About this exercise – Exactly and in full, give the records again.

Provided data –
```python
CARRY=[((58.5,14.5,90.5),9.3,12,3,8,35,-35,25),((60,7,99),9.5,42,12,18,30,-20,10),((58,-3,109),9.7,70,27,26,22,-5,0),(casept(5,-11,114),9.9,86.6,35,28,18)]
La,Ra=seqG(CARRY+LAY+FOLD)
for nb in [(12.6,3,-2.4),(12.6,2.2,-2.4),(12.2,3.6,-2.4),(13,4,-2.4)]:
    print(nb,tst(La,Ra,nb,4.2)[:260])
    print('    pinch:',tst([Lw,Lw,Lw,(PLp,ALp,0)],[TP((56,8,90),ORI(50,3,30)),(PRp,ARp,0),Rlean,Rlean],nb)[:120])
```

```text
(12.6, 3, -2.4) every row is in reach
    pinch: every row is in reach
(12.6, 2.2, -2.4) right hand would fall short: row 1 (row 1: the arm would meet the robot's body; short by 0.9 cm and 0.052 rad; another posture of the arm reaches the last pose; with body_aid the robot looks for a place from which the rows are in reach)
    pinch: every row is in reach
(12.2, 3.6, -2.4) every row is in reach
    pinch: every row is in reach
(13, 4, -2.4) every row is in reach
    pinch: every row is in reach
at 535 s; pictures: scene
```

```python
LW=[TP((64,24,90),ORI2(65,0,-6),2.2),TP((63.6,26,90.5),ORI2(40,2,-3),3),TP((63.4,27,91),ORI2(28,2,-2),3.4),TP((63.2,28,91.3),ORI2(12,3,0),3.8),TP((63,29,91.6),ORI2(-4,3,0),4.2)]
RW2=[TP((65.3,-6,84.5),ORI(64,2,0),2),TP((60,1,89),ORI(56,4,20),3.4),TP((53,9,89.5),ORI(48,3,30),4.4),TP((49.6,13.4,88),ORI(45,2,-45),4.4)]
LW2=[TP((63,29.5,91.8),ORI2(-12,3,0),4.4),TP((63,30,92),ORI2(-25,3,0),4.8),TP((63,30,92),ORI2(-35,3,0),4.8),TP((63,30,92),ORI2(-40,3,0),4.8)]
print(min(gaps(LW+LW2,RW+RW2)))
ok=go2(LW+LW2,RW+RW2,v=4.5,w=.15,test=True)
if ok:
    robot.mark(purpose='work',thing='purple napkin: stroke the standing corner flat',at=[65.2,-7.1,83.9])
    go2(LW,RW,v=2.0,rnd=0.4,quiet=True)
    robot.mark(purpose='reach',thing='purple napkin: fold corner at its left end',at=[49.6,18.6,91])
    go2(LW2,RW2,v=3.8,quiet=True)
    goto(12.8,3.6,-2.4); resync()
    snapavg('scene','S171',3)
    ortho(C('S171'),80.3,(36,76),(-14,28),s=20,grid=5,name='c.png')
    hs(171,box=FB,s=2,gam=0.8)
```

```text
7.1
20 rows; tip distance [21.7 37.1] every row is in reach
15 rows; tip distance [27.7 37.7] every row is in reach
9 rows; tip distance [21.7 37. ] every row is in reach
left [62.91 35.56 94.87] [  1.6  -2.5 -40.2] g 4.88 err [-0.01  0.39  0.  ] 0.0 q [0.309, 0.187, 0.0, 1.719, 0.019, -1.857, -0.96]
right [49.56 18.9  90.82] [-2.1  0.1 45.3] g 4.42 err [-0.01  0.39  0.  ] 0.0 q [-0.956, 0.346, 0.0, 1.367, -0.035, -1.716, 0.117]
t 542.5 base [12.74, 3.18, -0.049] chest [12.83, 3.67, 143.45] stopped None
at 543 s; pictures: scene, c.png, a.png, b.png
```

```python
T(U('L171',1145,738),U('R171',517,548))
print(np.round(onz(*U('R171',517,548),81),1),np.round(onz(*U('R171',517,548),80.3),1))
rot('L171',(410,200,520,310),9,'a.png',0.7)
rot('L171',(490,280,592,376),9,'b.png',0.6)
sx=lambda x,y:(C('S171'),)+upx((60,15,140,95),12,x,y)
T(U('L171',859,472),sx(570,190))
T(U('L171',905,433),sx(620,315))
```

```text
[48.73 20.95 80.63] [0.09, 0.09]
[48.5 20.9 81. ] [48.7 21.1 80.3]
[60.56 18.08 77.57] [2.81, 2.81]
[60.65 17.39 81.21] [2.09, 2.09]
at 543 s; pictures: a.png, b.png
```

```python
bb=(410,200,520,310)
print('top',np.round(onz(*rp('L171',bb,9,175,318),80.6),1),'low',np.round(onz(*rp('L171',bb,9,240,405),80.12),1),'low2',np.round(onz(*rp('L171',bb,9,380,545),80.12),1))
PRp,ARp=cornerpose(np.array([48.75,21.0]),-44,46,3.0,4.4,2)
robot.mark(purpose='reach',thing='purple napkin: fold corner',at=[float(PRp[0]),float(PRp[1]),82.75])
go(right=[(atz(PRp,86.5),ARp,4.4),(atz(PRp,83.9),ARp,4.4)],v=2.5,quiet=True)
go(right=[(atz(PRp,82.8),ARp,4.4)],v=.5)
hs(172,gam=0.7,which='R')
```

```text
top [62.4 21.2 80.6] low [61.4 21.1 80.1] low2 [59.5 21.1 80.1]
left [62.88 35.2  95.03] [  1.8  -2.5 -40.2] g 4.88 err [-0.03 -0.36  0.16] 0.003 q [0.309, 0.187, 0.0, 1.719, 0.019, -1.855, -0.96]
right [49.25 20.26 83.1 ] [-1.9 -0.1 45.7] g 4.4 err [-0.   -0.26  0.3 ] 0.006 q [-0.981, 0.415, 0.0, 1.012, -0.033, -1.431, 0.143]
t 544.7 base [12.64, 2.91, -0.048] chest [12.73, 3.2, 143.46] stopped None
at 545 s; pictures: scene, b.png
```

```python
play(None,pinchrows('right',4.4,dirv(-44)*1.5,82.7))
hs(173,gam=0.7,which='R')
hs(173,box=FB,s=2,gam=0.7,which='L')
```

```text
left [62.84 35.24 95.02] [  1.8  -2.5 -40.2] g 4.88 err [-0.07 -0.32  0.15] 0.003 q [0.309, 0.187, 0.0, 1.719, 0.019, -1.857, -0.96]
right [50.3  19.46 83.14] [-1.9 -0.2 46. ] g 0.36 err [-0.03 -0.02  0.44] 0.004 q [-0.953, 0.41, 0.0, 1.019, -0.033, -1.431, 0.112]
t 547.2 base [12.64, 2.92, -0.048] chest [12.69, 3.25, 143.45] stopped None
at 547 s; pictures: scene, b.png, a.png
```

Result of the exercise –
```python
CARRY=[((58.5,14.5,90.5),9.3,12,3,8,35,-35,25),((60,7,99),9.5,42,12,18,30,-20,10),((58,-3,109),9.7,70,27,26,22,-5,0),(casept(5,-11,114),9.9,86.6,35,28,18)]
La,Ra=seqG(CARRY+LAY+FOLD)
for nb in [(12.6,3,-2.4),(12.6,2.2,-2.4),(12.2,3.6,-2.4),(13,4,-2.4)]:
    print(nb,tst(La,Ra,nb,4.2)[:260])
    print('    pinch:',tst([Lw,Lw,Lw,(PLp,ALp,0)],[TP((56,8,90),ORI(50,3,30)),(PRp,ARp,0),Rlean,Rlean],nb)[:120])
```

```text
(12.6, 3, -2.4) every row is in reach
    pinch: every row is in reach
(12.6, 2.2, -2.4) right hand would fall short: row 1 (row 1: the arm would meet the robot's body; short by 0.9 cm and 0.052 rad; another posture of the arm reaches the last pose; with body_aid the robot looks for a place from which the rows are in reach)
    pinch: every row is in reach
(12.2, 3.6, -2.4) every row is in reach
    pinch: every row is in reach
(13, 4, -2.4) every row is in reach
    pinch: every row is in reach
at 535 s; pictures: scene
```

```python
LW=[TP((64,24,90),ORI2(65,0,-6),2.2),TP((63.6,26,90.5),ORI2(40,2,-3),3),TP((63.4,27,91),ORI2(28,2,-2),3.4),TP((63.2,28,91.3),ORI2(12,3,0),3.8),TP((63,29,91.6),ORI2(-4,3,0),4.2)]
RW2=[TP((65.3,-6,84.5),ORI(64,2,0),2),TP((60,1,89),ORI(56,4,20),3.4),TP((53,9,89.5),ORI(48,3,30),4.4),TP((49.6,13.4,88),ORI(45,2,-45),4.4)]
LW2=[TP((63,29.5,91.8),ORI2(-12,3,0),4.4),TP((63,30,92),ORI2(-25,3,0),4.8),TP((63,30,92),ORI2(-35,3,0),4.8),TP((63,30,92),ORI2(-40,3,0),4.8)]
print(min(gaps(LW+LW2,RW+RW2)))
ok=go2(LW+LW2,RW+RW2,v=4.5,w=.15,test=True)
if ok:
    robot.mark(purpose='work',thing='purple napkin: stroke the standing corner flat',at=[65.2,-7.1,83.9])
    go2(LW,RW,v=2.0,rnd=0.4,quiet=True)
    robot.mark(purpose='reach',thing='purple napkin: fold corner at its left end',at=[49.6,18.6,91])
    go2(LW2,RW2,v=3.8,quiet=True)
    goto(12.8,3.6,-2.4); resync()
    snapavg('scene','S171',3)
    ortho(C('S171'),80.3,(36,76),(-14,28),s=20,grid=5,name='c.png')
    hs(171,box=FB,s=2,gam=0.8)
```

```text
7.1
20 rows; tip distance [21.7 37.1] every row is in reach
15 rows; tip distance [27.7 37.7] every row is in reach
9 rows; tip distance [21.7 37. ] every row is in reach
left [62.91 35.56 94.87] [  1.6  -2.5 -40.2] g 4.88 err [-0.01  0.39  0.  ] 0.0 q [0.309, 0.187, 0.0, 1.719, 0.019, -1.857, -0.96]
right [49.56 18.9  90.82] [-2.1  0.1 45.3] g 4.42 err [-0.01  0.39  0.  ] 0.0 q [-0.956, 0.346, 0.0, 1.367, -0.035, -1.716, 0.117]
t 542.5 base [12.74, 3.18, -0.049] chest [12.83, 3.67, 143.45] stopped None
at 543 s; pictures: scene, c.png, a.png, b.png
```

```python
T(U('L171',1145,738),U('R171',517,548))
print(np.round(onz(*U('R171',517,548),81),1),np.round(onz(*U('R171',517,548),80.3),1))
rot('L171',(410,200,520,310),9,'a.png',0.7)
rot('L171',(490,280,592,376),9,'b.png',0.6)
sx=lambda x,y:(C('S171'),)+upx((60,15,140,95),12,x,y)
T(U('L171',859,472),sx(570,190))
T(U('L171',905,433),sx(620,315))
```

```text
[48.73 20.95 80.63] [0.09, 0.09]
[48.5 20.9 81. ] [48.7 21.1 80.3]
[60.56 18.08 77.57] [2.81, 2.81]
[60.65 17.39 81.21] [2.09, 2.09]
at 543 s; pictures: a.png, b.png
```

```python
bb=(410,200,520,310)
print('top',np.round(onz(*rp('L171',bb,9,175,318),80.6),1),'low',np.round(onz(*rp('L171',bb,9,240,405),80.12),1),'low2',np.round(onz(*rp('L171',bb,9,380,545),80.12),1))
PRp,ARp=cornerpose(np.array([48.75,21.0]),-44,46,3.0,4.4,2)
robot.mark(purpose='reach',thing='purple napkin: fold corner',at=[float(PRp[0]),float(PRp[1]),82.75])
go(right=[(atz(PRp,86.5),ARp,4.4),(atz(PRp,83.9),ARp,4.4)],v=2.5,quiet=True)
go(right=[(atz(PRp,82.8),ARp,4.4)],v=.5)
hs(172,gam=0.7,which='R')
```

```text
top [62.4 21.2 80.6] low [61.4 21.1 80.1] low2 [59.5 21.1 80.1]
left [62.88 35.2  95.03] [  1.8  -2.5 -40.2] g 4.88 err [-0.03 -0.36  0.16] 0.003 q [0.309, 0.187, 0.0, 1.719, 0.019, -1.855, -0.96]
right [49.25 20.26 83.1 ] [-1.9 -0.1 45.7] g 4.4 err [-0.   -0.26  0.3 ] 0.006 q [-0.981, 0.415, 0.0, 1.012, -0.033, -1.431, 0.143]
t 544.7 base [12.64, 2.91, -0.048] chest [12.73, 3.2, 143.46] stopped None
at 545 s; pictures: scene, b.png
```

```python
play(None,pinchrows('right',4.4,dirv(-44)*1.5,82.7))
hs(173,gam=0.7,which='R')
hs(173,box=FB,s=2,gam=0.7,which='L')
```

```text
left [62.84 35.24 95.02] [  1.8  -2.5 -40.2] g 4.88 err [-0.07 -0.32  0.15] 0.003 q [0.309, 0.187, 0.0, 1.719, 0.019, -1.857, -0.96]
right [50.3  19.46 83.14] [-1.9 -0.2 46. ] g 0.36 err [-0.03 -0.02  0.44] 0.004 q [-0.953, 0.41, 0.0, 1.019, -0.033, -1.431, 0.112]
t 547.2 base [12.64, 2.92, -0.048] chest [12.69, 3.25, 143.45] stopped None
at 547 s; pictures: scene, b.png, a.png
```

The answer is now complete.